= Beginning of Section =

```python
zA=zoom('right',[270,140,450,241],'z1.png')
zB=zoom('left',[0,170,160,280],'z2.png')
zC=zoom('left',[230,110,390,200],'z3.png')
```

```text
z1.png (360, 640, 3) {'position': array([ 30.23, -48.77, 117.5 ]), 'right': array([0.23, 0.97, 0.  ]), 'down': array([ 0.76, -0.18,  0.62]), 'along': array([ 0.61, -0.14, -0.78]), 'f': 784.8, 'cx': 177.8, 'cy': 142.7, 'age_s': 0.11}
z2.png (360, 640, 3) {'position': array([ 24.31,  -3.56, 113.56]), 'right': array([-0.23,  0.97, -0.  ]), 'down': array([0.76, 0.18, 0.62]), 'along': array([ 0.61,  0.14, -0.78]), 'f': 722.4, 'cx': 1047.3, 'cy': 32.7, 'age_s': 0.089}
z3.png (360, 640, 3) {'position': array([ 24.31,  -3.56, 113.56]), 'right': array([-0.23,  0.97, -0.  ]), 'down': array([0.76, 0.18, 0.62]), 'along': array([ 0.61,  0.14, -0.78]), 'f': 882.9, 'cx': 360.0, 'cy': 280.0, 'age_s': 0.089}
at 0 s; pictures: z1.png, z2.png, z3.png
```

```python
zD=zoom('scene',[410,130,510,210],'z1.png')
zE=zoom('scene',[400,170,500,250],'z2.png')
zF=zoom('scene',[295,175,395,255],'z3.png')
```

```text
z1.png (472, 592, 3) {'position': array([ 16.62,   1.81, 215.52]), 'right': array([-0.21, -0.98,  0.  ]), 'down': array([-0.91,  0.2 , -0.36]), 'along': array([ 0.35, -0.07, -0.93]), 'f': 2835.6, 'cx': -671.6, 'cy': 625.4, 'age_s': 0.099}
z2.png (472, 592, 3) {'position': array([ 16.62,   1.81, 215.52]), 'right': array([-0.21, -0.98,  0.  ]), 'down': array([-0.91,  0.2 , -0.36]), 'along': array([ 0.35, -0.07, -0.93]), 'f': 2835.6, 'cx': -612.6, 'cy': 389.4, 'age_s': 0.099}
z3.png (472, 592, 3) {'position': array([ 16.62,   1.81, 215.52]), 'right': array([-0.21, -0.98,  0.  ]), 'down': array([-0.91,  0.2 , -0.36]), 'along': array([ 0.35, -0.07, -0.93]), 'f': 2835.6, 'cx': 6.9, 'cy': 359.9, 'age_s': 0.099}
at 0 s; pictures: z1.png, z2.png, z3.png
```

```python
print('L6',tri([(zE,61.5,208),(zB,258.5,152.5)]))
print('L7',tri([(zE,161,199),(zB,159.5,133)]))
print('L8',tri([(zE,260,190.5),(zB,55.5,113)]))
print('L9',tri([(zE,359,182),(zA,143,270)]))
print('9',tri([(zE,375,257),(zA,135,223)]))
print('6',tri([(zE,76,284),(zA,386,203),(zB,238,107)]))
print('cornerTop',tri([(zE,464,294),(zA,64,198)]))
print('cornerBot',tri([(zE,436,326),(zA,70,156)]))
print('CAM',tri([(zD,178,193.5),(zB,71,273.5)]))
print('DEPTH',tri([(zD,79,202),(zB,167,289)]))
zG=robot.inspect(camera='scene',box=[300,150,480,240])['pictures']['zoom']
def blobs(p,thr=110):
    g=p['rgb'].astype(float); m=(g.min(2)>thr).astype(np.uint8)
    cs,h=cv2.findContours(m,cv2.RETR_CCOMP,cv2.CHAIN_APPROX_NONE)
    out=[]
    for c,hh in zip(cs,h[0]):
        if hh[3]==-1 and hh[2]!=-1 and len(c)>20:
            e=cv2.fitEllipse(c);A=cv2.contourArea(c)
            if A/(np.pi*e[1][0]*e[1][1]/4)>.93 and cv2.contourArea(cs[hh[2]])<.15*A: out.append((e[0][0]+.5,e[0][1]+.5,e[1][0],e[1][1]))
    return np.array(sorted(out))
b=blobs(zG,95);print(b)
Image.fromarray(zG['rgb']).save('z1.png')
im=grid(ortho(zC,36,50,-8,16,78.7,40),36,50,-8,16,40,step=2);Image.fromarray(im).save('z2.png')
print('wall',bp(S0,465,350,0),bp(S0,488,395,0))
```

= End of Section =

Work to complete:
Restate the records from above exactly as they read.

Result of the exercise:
```python
zA=zoom('right',[270,140,450,241],'z1.png')
zB=zoom('left',[0,170,160,280],'z2.png')
zC=zoom('left',[230,110,390,200],'z3.png')
```

```text
z1.png (360, 640, 3) {'position': array([ 30.23, -48.77, 117.5 ]), 'right': array([0.23, 0.97, 0.  ]), 'down': array([ 0.76, -0.18,  0.62]), 'along': array([ 0.61, -0.14, -0.78]), 'f': 784.8, 'cx': 177.8, 'cy': 142.7, 'age_s': 0.11}
z2.png (360, 640, 3) {'position': array([ 24.31,  -3.56, 113.56]), 'right': array([-0.23,  0.97, -0.  ]), 'down': array([0.76, 0.18, 0.62]), 'along': array([ 0.61,  0.14, -0.78]), 'f': 722.4, 'cx': 1047.3, 'cy': 32.7, 'age_s': 0.089}
z3.png (360, 640, 3) {'position': array([ 24.31,  -3.56, 113.56]), 'right': array([-0.23,  0.97, -0.  ]), 'down': array([0.76, 0.18, 0.62]), 'along': array([ 0.61,  0.14, -0.78]), 'f': 882.9, 'cx': 360.0, 'cy': 280.0, 'age_s': 0.089}
at 0 s; pictures: z1.png, z2.png, z3.png
```

```python
zD=zoom('scene',[410,130,510,210],'z1.png')
zE=zoom('scene',[400,170,500,250],'z2.png')
zF=zoom('scene',[295,175,395,255],'z3.png')
```

```text
z1.png (472, 592, 3) {'position': array([ 16.62,   1.81, 215.52]), 'right': array([-0.21, -0.98,  0.  ]), 'down': array([-0.91,  0.2 , -0.36]), 'along': array([ 0.35, -0.07, -0.93]), 'f': 2835.6, 'cx': -671.6, 'cy': 625.4, 'age_s': 0.099}
z2.png (472, 592, 3) {'position': array([ 16.62,   1.81, 215.52]), 'right': array([-0.21, -0.98,  0.  ]), 'down': array([-0.91,  0.2 , -0.36]), 'along': array([ 0.35, -0.07, -0.93]), 'f': 2835.6, 'cx': -612.6, 'cy': 389.4, 'age_s': 0.099}
z3.png (472, 592, 3) {'position': array([ 16.62,   1.81, 215.52]), 'right': array([-0.21, -0.98,  0.  ]), 'down': array([-0.91,  0.2 , -0.36]), 'along': array([ 0.35, -0.07, -0.93]), 'f': 2835.6, 'cx': 6.9, 'cy': 359.9, 'age_s': 0.099}
at 0 s; pictures: z1.png, z2.png, z3.png
```

```python
print('L6',tri([(zE,61.5,208),(zB,258.5,152.5)]))
print('L7',tri([(zE,161,199),(zB,159.5,133)]))
print('L8',tri([(zE,260,190.5),(zB,55.5,113)]))
print('L9',tri([(zE,359,182),(zA,143,270)]))
print('9',tri([(zE,375,257),(zA,135,223)]))
print('6',tri([(zE,76,284),(zA,386,203),(zB,238,107)]))
print('cornerTop',tri([(zE,464,294),(zA,64,198)]))
print('cornerBot',tri([(zE,436,326),(zA,70,156)]))
print('CAM',tri([(zD,178,193.5),(zB,71,273.5)]))
print('DEPTH',tri([(zD,79,202),(zB,167,289)]))
zG=robot.inspect(camera='scene',box=[300,150,480,240])['pictures']['zoom']
def blobs(p,thr=110):
    g=p['rgb'].astype(float); m=(g.min(2)>thr).astype(np.uint8)
    cs,h=cv2.findContours(m,cv2.RETR_CCOMP,cv2.CHAIN_APPROX_NONE)
    out=[]
    for c,hh in zip(cs,h[0]):
        if hh[3]==-1 and hh[2]!=-1 and len(c)>20:
            e=cv2.fitEllipse(c);A=cv2.contourArea(c)
            if A/(np.pi*e[1][0]*e[1][1]/4)>.93 and cv2.contourArea(cs[hh[2]])<.15*A: out.append((e[0][0]+.5,e[0][1]+.5,e[1][0],e[1][1]))
    return np.array(sorted(out))
b=blobs(zG,95);print(b)
Image.fromarray(zG['rgb']).save('z1.png')
im=grid(ortho(zC,36,50,-8,16,78.7,40),36,50,-8,16,40,step=2);Image.fromarray(im).save('z2.png')
print('wall',bp(S0,465,350,0),bp(S0,488,395,0))
```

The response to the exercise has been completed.